To capture all those evanescent moments with Hiddleston, Owen Wilson, Sophia Di Martino and the rest of the cast, Durald Arkapaw also took something she picked up in commercials and brought it to features. Though in this case, it was a camera.

“I normally shoot ARRI Alexa,” she says, “or I have in the past. I work a lot in commercials between features and did a commercial not long before Loki. The director wanted to use a Sony Venice. So, I tried it on that project, a Samsung commercial. I liked the filmic texture; how it rendered colour and contrast. I told Kate about it. Marvel was also on board,” since they had already used the camera for Black Widow. “Everyone was signing off.”

But even more than the camera, “the first thing I pick when I sign on to a project is the lens. And Loki has its own look and personality. I’m mostly a Panavision shooter. I tend to like more vintage lenses and was trying to find the balance. I wanted to find a lens that had more personality.”

Autumn Durald shot using the Sony Venice, liking the filmic texture; how it rendered colour and contrast 

So before she left for Marvel’s stages in Atlanta, Durald Arkapaw and Dan Sasaki, Panavision’s renowned VP of Optical Engineering, “worked a little in LA.” While she liked the personality of the C-Series lenses, used so effectively by Cronenweth in Blade Runner, what they came up with was modified T Series lenses.

“You can tweak newer glass,” she says, and these tweaks provided more “personalised bokeh and flare.” She reports that when the trailer came out, “a few colleagues and DPs were saying ‘that looks great – what did you shoot with, and shoot on?” And when she told them, she would hear “I’m going to try the Venice!”

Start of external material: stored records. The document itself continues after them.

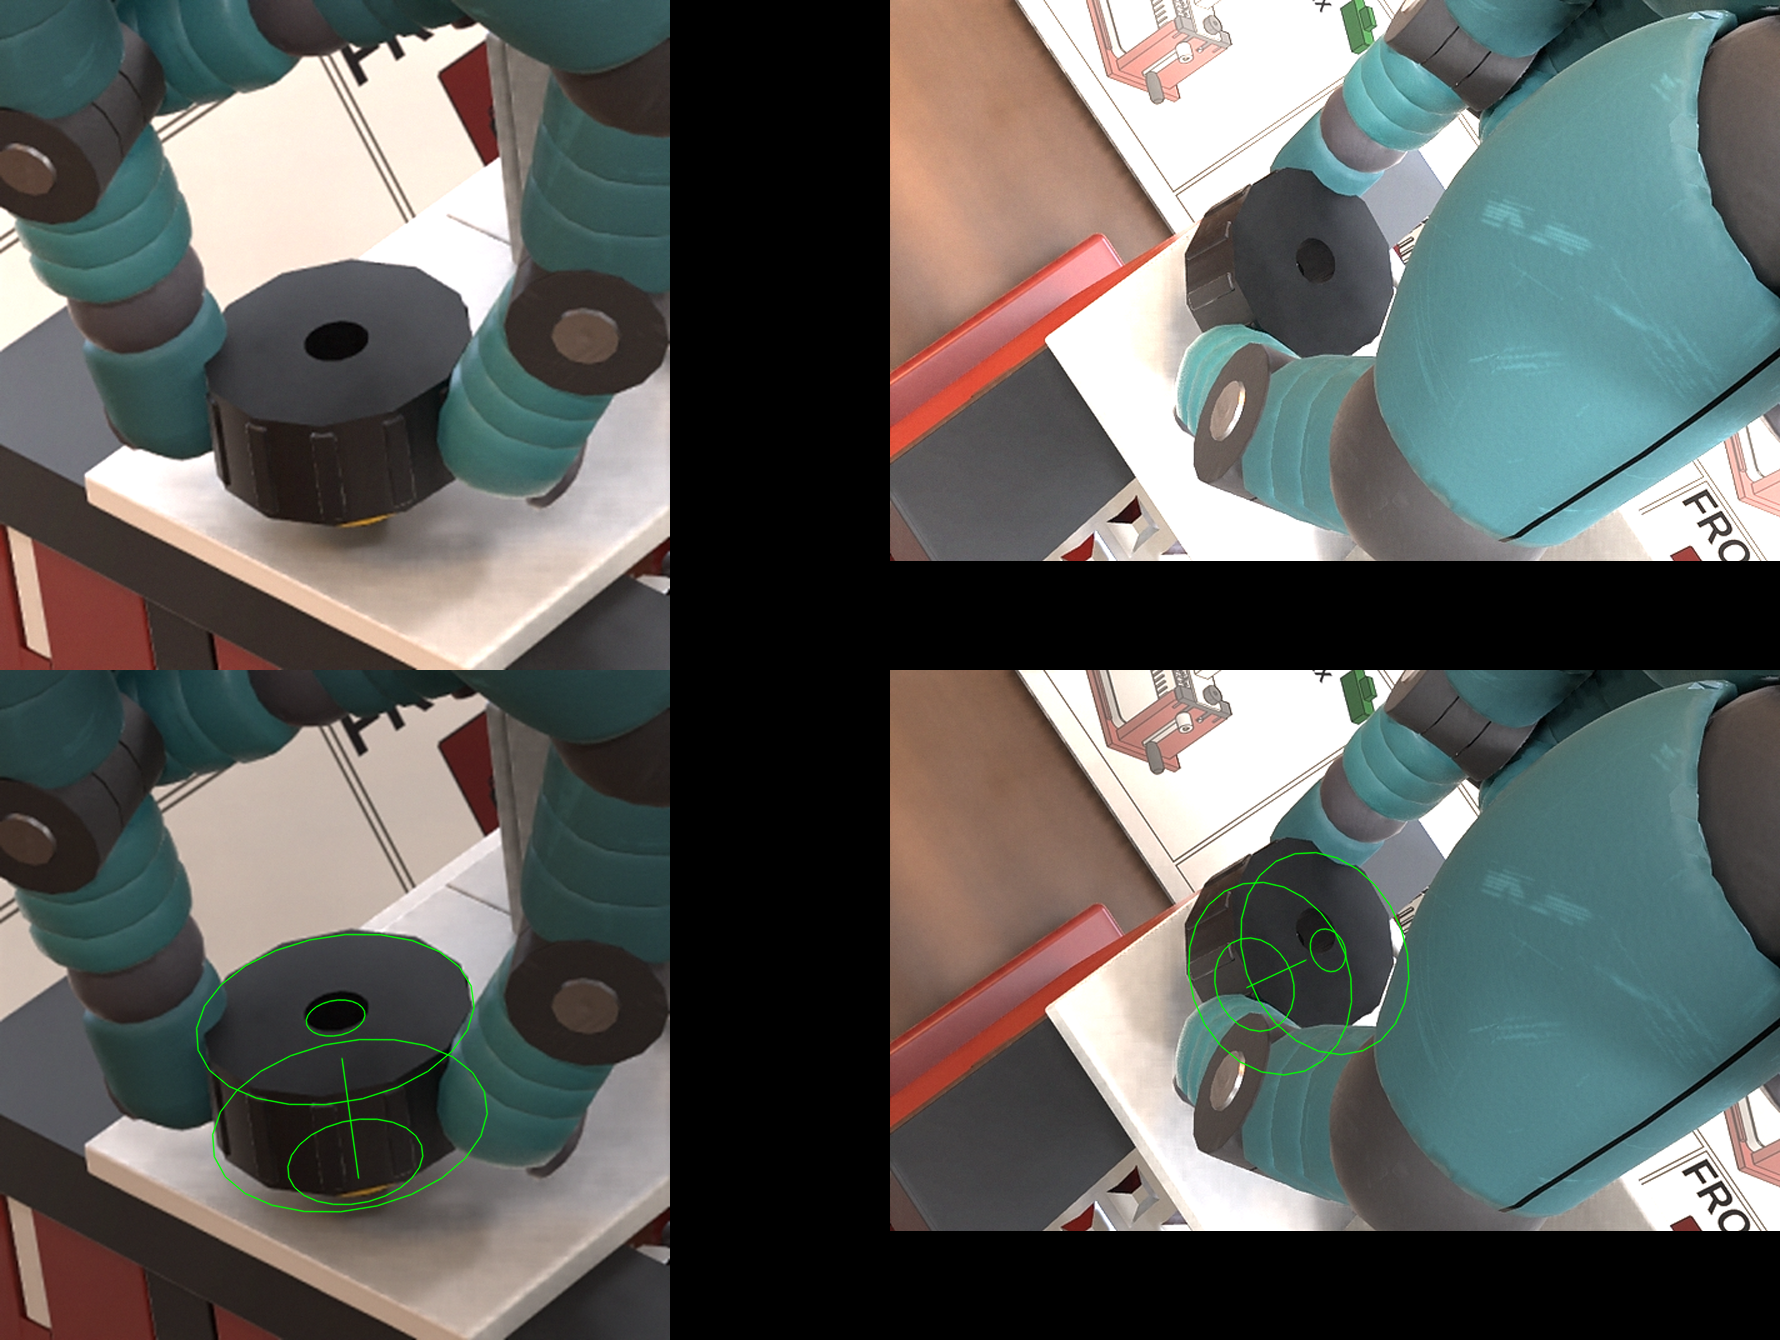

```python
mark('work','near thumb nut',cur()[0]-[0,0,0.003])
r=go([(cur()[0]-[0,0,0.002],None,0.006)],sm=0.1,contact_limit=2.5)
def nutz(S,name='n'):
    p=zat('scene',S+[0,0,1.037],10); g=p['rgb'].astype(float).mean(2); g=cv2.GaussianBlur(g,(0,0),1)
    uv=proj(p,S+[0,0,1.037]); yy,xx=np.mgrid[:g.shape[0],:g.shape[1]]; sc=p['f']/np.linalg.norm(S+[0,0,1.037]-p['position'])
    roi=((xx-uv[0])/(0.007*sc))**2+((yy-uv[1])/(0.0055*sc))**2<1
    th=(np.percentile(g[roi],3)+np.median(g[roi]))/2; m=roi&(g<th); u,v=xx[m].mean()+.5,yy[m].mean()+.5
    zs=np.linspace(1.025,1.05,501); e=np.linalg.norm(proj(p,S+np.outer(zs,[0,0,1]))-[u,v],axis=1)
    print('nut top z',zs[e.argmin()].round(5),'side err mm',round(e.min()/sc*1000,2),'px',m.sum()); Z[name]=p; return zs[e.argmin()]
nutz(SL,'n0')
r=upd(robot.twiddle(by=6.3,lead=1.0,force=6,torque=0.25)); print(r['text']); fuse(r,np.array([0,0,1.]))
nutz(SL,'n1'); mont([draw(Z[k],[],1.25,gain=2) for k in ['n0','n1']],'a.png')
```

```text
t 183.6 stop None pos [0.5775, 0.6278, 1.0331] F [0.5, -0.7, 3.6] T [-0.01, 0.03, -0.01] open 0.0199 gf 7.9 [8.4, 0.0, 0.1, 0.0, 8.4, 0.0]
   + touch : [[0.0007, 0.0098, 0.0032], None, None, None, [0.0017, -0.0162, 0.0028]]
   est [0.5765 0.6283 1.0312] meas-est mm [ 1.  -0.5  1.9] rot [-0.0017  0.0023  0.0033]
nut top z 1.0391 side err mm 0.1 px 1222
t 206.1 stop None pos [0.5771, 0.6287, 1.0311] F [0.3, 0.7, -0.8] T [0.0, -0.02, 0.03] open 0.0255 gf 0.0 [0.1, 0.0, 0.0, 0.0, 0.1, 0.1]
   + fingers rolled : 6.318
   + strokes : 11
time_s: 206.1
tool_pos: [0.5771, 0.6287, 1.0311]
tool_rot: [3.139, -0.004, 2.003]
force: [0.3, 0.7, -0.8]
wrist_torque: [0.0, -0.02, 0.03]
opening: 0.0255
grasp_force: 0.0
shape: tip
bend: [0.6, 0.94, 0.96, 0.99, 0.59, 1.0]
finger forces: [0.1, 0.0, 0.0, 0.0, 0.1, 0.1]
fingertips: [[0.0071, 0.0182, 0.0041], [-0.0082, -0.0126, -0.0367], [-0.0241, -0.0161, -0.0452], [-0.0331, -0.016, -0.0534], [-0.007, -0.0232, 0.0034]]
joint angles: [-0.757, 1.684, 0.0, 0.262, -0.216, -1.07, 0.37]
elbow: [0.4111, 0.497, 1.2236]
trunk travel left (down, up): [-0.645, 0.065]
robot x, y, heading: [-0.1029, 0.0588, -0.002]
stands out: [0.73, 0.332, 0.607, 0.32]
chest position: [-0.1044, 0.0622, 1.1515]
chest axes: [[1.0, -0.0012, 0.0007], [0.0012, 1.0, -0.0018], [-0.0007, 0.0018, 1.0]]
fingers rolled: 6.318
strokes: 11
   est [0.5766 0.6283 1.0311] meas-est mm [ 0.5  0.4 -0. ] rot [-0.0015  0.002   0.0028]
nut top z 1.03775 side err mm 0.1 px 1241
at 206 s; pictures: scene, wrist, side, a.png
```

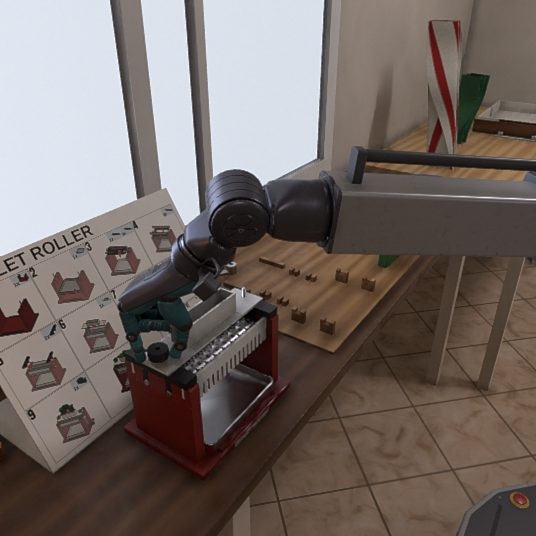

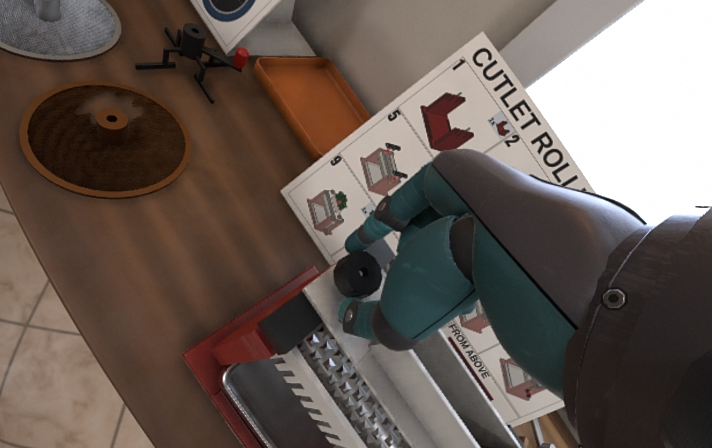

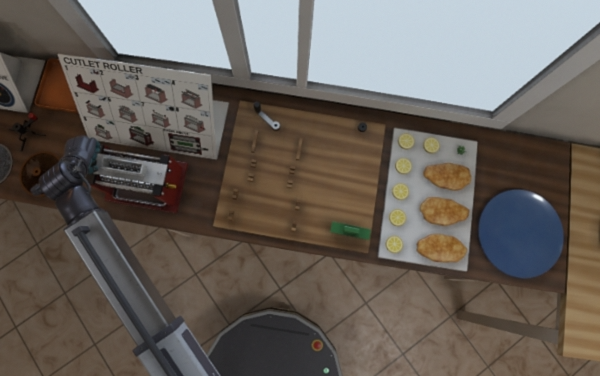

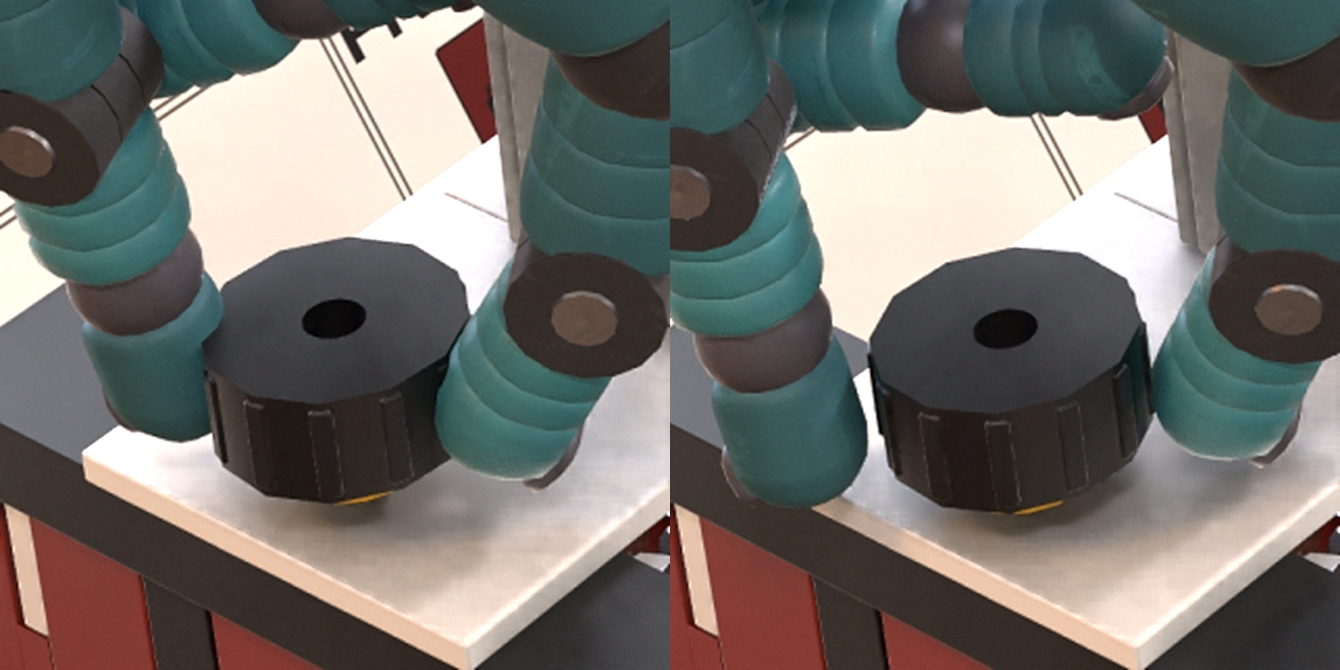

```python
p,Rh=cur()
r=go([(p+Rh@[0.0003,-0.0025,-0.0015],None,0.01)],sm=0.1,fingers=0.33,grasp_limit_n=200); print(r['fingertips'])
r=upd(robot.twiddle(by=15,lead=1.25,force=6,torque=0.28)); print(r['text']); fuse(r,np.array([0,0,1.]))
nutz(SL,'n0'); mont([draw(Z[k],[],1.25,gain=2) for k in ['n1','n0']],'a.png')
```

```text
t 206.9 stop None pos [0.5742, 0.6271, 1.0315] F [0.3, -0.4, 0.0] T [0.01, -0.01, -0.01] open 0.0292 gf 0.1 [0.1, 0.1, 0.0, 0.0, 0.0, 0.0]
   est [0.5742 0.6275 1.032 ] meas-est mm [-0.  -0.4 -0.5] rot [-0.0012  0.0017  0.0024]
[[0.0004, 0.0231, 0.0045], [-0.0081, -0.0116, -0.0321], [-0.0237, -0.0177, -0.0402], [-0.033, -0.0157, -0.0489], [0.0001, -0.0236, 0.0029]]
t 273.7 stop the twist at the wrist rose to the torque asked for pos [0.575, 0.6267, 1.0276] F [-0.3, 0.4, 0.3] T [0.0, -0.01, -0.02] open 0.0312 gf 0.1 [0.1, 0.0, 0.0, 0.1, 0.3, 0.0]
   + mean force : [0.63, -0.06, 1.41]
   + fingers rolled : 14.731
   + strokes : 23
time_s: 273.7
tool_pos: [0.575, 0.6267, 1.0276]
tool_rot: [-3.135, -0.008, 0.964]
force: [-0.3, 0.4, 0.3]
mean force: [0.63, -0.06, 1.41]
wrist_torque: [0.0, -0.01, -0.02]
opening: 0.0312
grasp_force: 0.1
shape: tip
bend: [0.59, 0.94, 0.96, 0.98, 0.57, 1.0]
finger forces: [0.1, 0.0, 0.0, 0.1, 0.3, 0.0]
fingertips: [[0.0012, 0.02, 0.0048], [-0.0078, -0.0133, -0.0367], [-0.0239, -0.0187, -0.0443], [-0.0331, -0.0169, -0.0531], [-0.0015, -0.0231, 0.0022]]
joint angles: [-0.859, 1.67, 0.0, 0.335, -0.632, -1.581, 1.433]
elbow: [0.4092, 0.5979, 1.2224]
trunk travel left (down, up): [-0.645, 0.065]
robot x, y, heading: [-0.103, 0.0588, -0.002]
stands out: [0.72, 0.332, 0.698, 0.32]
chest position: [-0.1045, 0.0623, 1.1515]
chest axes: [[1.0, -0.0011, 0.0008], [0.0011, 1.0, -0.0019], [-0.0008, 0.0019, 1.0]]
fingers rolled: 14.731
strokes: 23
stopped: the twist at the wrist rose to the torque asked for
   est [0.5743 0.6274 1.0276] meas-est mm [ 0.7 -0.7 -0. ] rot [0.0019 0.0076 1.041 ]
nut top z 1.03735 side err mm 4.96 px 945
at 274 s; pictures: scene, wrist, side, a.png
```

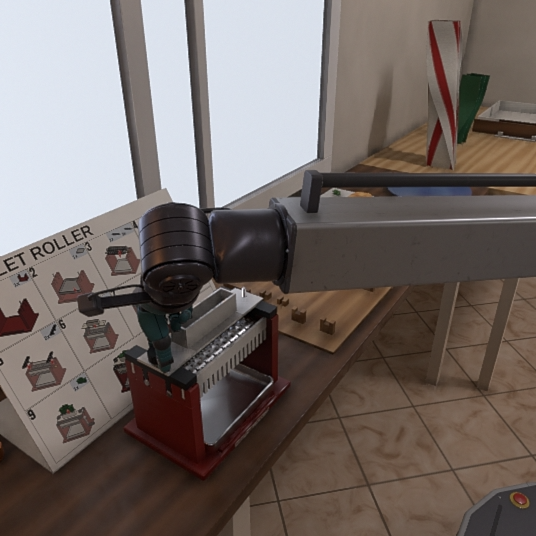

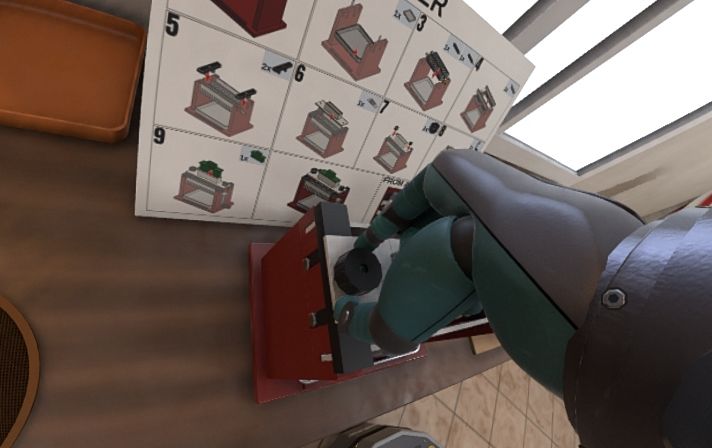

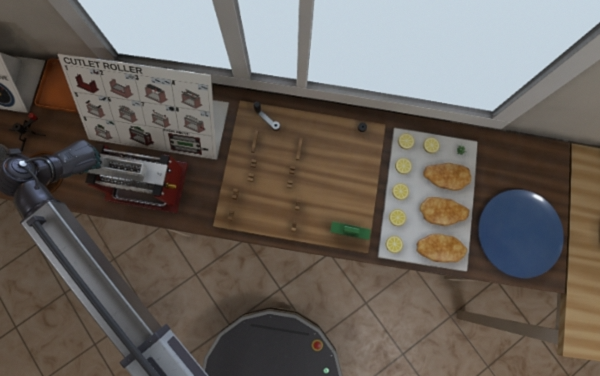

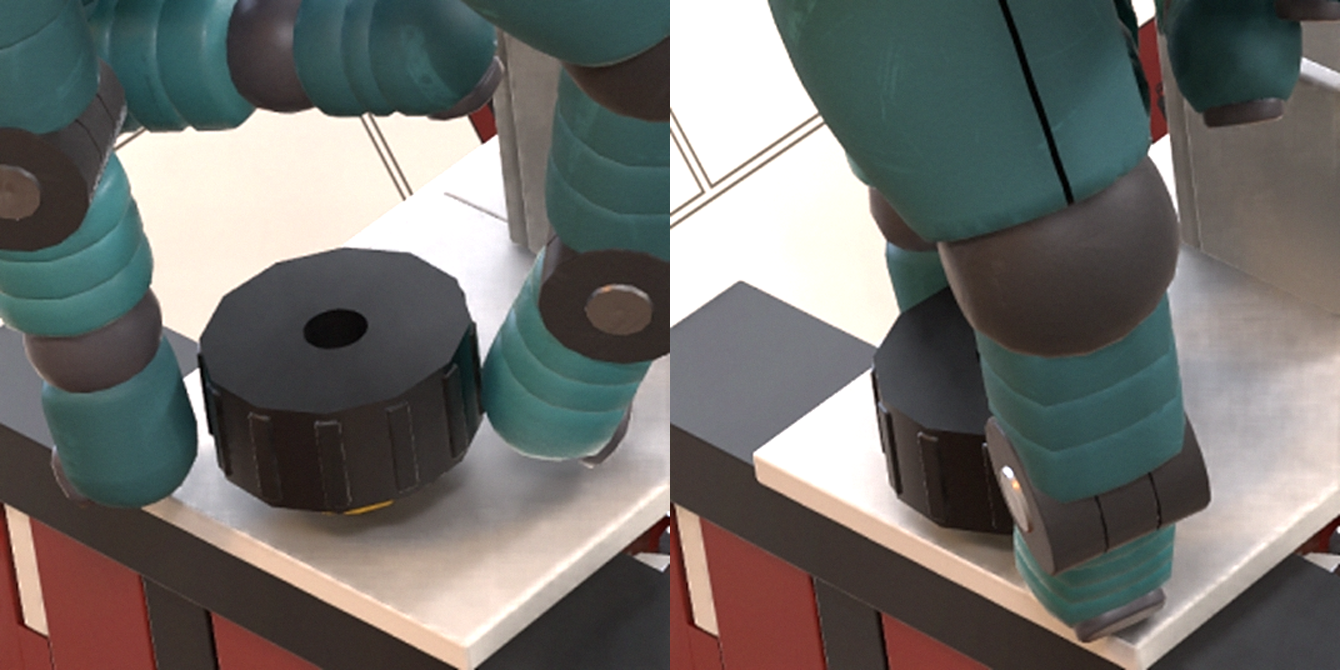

“It’s nice to be surprised by something,” she adds. However, to lessen any surprises in post, she’s had a hand in the DI, as well. “It’s a thing you have to make yourself available for and care about,” she says. “On weekends, I’m able to colour and do a DI with the colourist I worked with during the show.”

Cinematographer Autumn Dural Arkapaw enjoyed the creative atmosphere whilst shooting Loki 

She was actually “still finishing the later episodes” when we talked with her – or grabbed what few available minutes she had – before returning to render the various emerald greens of Loki’s shifting couture (a visual scheme with its own roots in the renderings of comic artists Jack Kirby, John Buscema, and others), and all the other shades, tones, and shadows in the world around him.

“Everyone’s been supportive,” she says, “of what I tried to do on set.” And also, what she continues to do after. “It’s such a great community of people and artists,” she says of Marvel. “They like to bring in new people and voices.”

The whole project, she says, “felt like a creative atmosphere where we could take chances and do something new.”

A kind of transformation that even a trickster could appreciate.